Introduction
The assessment, jointly convened by Harm Reduction International (HRI) and The Kenya Legal and Ethical Issues Network on HIV and AIDS (KELIN) aimed to document the impact of funding cuts on harm reduction services in Kenya and identify opportunities for advocacy and domestic resource mobilisation to safeguard existing harm reduction achievements amid shifting donor priorities. The research employed a mixed-method approach.
“We lost clients to overdose because there was no administration of naloxone since peer educators could not report or offer [it]. We are scared it might happen again.” – community representative, Mombasa
Key Findings
The assessment made seven key findings that define the current harm reduction landscape in Kenya:
- Service disruptions: Methadone services have been interrupted due to a loss of human resources and reduced outreach, forcing some people to ration or share medication, and also transfers of MAT services to government facilities, which were affected by low integration.
- Notable increase in lost to follow-up clients: This is largely attributed to service interruptions, stock-outs, and reduced outreach activities due to funding cuts. This is affecting both OAT clients and people supported by harm reduction programmes and follow-ups run by the Harm Reduction community service organisations.
- Workforce attrition: Funding uncertainty has caused staff layoffs, low morale, weakened supervision, reduced service delivery, and uncertainty on harm reduction programming.
- Donor reprioritisation risks: The Global Fund’s reprogramming process under GC7 has reduced the harm reduction allocations by USD 2.4 m.
- Limited domestic financing: Despite political commitment from the government, national and county budgets allocate minimal funding for harm reduction, mainly due to legal and policy barriers. However, the government does purchase the methadone used in the Global Fund-supported harm reduction program. The government also supports staff recruitment for some OAT clinics and allocates space for harm reduction facilities within existing public buildings.
- Fragmented coordination: The absence of a solid national harm reduction coordination mechanism across stakeholders has led to duplication, weak accountability, and poor integration of harm reduction into public health systems.
- Community resilience: Networks of people who inject drugs displayed strong self-organisation and advocacy potential, demonstrating the community’s readiness to lead responses if adequately supported and resourced, importantly by strengthening domestic funding for communities and civil society through social contracting.
Our analysis revealed a strong correlation between funding volatility and service instability. Disruptions to OAT are directly linked to people stopping or interrupting both OAT and ART, as clients are not attending or accessing services as they did before.
Advocacy entry-points
The assessment identified six strategic advocacy entry points to navigate the crisis and rebuild resilience in Kenya’s evolving health and fiscal context.
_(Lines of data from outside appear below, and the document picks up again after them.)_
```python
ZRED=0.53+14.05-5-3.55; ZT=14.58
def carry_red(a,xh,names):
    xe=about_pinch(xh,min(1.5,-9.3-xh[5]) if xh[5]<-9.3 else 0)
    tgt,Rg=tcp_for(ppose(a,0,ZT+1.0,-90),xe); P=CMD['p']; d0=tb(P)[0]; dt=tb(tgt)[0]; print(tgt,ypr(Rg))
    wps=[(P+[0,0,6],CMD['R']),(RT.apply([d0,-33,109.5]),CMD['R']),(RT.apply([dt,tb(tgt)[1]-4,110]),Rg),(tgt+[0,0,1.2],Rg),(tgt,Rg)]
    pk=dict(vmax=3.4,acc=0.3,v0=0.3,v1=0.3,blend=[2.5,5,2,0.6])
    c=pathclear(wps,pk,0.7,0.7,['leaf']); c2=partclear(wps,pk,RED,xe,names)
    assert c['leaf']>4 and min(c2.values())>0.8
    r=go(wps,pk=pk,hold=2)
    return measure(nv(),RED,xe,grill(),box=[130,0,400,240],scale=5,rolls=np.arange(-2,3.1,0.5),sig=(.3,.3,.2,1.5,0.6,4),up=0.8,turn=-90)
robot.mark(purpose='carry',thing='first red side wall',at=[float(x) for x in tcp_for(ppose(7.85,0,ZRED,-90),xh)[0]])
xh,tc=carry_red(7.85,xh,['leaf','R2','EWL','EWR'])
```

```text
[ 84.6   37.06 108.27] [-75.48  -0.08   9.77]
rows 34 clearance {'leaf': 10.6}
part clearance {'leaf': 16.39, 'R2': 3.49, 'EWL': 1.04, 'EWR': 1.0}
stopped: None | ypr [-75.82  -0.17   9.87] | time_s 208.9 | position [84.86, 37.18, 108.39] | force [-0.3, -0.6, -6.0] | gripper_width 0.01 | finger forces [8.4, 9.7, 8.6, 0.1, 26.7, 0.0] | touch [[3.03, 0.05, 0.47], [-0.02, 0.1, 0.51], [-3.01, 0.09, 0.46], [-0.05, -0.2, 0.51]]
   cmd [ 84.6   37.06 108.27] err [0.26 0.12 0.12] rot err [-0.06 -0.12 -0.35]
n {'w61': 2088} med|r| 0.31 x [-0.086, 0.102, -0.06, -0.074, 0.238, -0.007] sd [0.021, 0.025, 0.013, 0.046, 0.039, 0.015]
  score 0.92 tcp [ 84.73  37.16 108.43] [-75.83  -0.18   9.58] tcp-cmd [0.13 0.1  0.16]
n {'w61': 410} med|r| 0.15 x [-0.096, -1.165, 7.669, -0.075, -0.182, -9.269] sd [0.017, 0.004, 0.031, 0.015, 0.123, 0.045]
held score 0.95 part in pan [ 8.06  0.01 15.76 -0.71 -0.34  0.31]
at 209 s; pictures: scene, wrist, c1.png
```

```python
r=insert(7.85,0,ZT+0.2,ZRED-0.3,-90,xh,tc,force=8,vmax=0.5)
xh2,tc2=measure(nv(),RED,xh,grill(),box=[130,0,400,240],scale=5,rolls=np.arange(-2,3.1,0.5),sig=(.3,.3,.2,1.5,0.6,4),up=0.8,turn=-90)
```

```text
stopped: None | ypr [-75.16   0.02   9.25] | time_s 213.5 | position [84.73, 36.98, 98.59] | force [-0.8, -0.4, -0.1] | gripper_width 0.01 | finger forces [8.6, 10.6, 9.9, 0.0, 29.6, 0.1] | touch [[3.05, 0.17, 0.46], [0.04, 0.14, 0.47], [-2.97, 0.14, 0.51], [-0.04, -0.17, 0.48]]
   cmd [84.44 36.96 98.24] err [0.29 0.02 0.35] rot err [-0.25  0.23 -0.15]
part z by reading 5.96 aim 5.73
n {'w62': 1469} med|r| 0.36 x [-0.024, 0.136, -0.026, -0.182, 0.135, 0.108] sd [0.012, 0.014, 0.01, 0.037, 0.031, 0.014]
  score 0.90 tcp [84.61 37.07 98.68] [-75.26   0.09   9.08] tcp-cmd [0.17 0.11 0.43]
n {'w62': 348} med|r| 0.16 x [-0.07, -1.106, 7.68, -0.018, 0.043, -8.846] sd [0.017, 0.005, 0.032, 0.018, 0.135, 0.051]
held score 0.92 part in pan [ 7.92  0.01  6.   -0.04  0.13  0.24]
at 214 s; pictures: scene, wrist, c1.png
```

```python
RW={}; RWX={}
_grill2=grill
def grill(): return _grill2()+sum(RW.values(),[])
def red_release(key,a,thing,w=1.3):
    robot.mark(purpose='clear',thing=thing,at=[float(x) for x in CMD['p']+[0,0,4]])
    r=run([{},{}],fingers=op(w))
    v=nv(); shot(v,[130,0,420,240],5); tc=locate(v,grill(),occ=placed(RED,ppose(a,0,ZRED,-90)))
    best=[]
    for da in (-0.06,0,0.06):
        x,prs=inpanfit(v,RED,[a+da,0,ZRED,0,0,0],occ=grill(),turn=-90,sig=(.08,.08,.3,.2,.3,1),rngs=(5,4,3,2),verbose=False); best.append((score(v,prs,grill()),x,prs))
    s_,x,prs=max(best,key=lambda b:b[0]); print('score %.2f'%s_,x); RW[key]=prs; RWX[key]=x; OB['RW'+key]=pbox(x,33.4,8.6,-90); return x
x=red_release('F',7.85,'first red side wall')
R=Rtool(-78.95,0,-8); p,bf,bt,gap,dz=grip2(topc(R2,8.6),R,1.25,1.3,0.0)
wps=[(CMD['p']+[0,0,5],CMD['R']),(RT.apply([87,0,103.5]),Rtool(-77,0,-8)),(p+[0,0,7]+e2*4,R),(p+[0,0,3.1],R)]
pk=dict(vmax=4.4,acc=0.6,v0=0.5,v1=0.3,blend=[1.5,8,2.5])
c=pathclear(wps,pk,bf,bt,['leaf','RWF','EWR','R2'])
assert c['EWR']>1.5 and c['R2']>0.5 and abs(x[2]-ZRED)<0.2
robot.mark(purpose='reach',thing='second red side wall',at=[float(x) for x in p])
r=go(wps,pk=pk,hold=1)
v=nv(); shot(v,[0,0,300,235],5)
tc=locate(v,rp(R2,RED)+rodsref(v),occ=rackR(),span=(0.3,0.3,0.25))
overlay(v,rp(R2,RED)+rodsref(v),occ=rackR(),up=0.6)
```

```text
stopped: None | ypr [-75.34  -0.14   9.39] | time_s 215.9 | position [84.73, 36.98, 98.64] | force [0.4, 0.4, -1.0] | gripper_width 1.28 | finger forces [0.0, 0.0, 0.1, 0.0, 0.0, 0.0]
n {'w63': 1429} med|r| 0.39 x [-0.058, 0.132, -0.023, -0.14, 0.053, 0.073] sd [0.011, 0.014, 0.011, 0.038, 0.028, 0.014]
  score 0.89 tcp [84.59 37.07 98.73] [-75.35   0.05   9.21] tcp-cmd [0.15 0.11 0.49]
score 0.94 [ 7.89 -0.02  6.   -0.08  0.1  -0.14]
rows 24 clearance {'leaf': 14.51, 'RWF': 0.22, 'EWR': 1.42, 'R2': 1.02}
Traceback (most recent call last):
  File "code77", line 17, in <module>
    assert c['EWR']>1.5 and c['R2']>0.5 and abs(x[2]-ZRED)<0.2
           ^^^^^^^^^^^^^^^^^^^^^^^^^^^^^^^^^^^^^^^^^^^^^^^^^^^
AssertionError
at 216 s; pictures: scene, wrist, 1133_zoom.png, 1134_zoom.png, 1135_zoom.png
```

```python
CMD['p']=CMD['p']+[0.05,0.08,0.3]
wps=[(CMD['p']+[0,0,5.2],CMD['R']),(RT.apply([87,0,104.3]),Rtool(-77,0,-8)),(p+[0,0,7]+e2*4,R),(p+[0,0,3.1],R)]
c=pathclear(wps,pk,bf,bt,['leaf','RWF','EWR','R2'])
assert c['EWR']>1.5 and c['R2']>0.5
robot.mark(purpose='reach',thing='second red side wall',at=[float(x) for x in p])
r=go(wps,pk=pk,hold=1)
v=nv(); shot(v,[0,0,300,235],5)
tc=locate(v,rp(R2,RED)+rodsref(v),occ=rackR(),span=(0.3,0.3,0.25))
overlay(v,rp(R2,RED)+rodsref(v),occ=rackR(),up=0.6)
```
- Domestic resource mobilisation: Advocate for the inclusion of harm reduction programming in national and county recurrent budgets and Social Health Insurance (SHI) to reduce donor dependency and ensure sustainability.
- Global Fund and the Country Coordinating Mechanism (CCM) engagement: Influence the Global Fund Grant Cycle 8 (GC8) funding request to protect harm reduction funding and enhance key population representation in decision-making.
- Legal and policy reform: Advocate for the redrafting and passage of the Harm Reduction Bill (the aspect of serious validation fora was mentioned so that all critical partners can have a buy in) and review the Narcotic Drugs and Psychotropic Substances (Control) Act to decriminalise personal drug use, promote a health-based response to drug use and enable government investment in harm reduction.
- Integration into universal health coverage (UHC) and primary healthcare: Position harm reduction as a core part of Kenya’s UHC agenda and integrate into primary healthcare points.
- Improve coordination across sectors: Establish a national harm reduction coordination platform to align donor, government, community, and civil society efforts.
- Empower communities: Strengthen the advocacy capacity of networks of people who use and inject drugs so community members can better influence budgets, policies, and accountability processes.